'İki tarafı idare eden Pakistan'
Abone olUsame bin Ladin'in bulunup öldürüldüğü ülkenin Pakistan, mevkiinin ise Pakistan ordusuna bağlı önemli bir merkezin yanı başında olması, kafalarda soru işaretleri uyandırdı.
CIA Başkanı Leon Panetta, Usame bin Ladin'in Pakistan'da
öldürüldüğü operasyona hazırlanırlarken, Pakistanlı yetkililerle
bilgi paylaşmadıklarını, çünkü bin Ladin'e operasyon hakkında
önceden bilgi sızdırılmasını istemediklerini söyledi.
ABD'nin Pakistan'a duyduğu güven eksikliği, İslamabad hükümeti tarafından reddedidli.

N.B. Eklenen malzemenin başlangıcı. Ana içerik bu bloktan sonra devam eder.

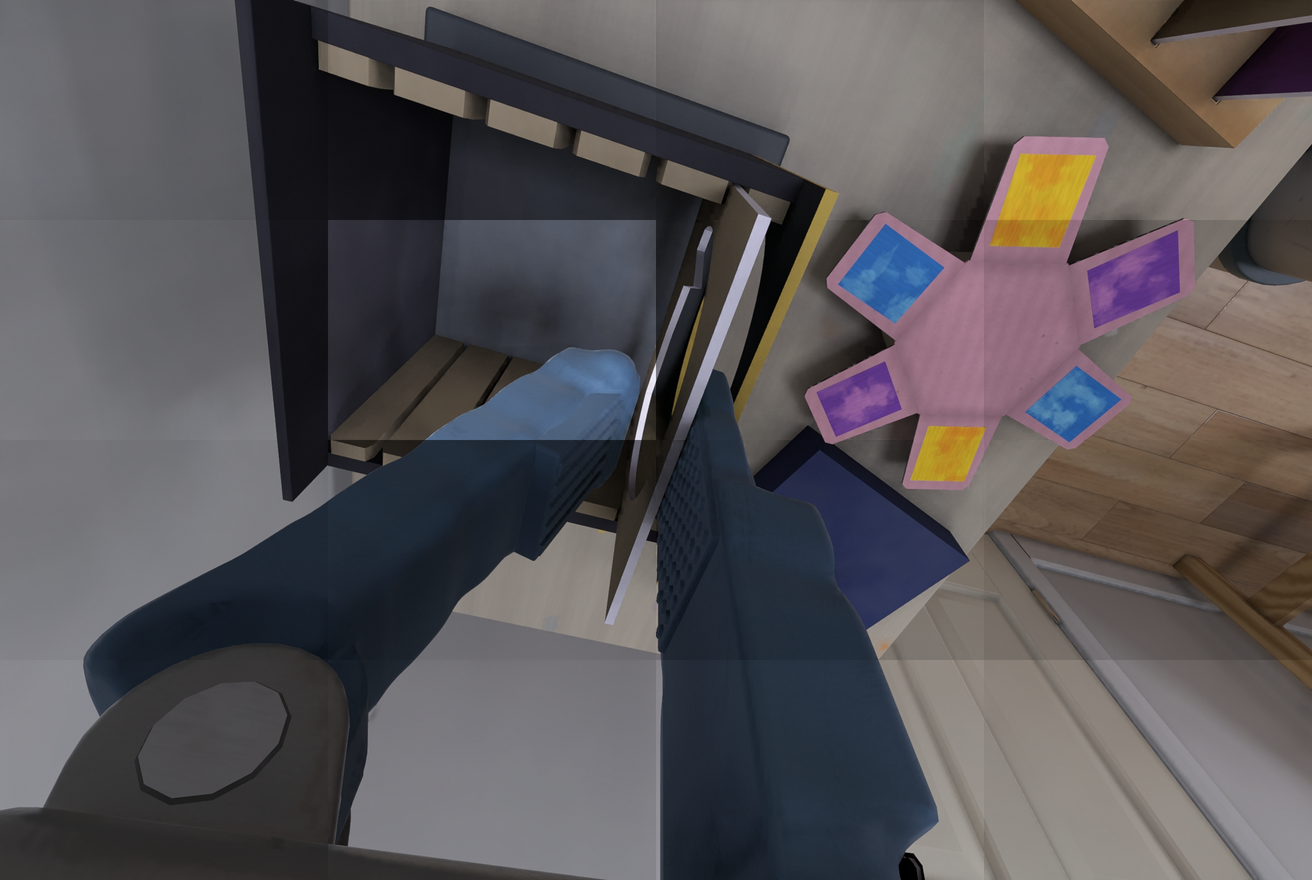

Fakat Usame bin Ladin'in yıllardır Pakistan'da, hem de önemli bir garnizon kentinde nasıl saklanmayı nasıl becerdiği konusunda ciddi soru işaretleri var.
İngiltere'nin Independent gazetesi Pakistan meselesini başyazısına taşıyor.
Gazete, bin Ladin'in Pakistan'ın en önemli askeri akademisinden
sadece birkaç yüz metre uzakta istihbaratın, ordunun ya da sivil
yetkililerin ruhu duymadan yaşadığına inanmanın zorluğuna dikkat
çekerken, Batı'nın yıllardır Pakistan'ın ''iki tarafı birden idare
etmesine'', gönülsüz de olsa Afganistan'daki desteği nedeniyle göz
yumduğunu kaydediyor.
Pakistan'a yalnızca ABD, yılda 2 milyar doları askeri olmak üzere 9 milyar dolar yardım sağlıyor.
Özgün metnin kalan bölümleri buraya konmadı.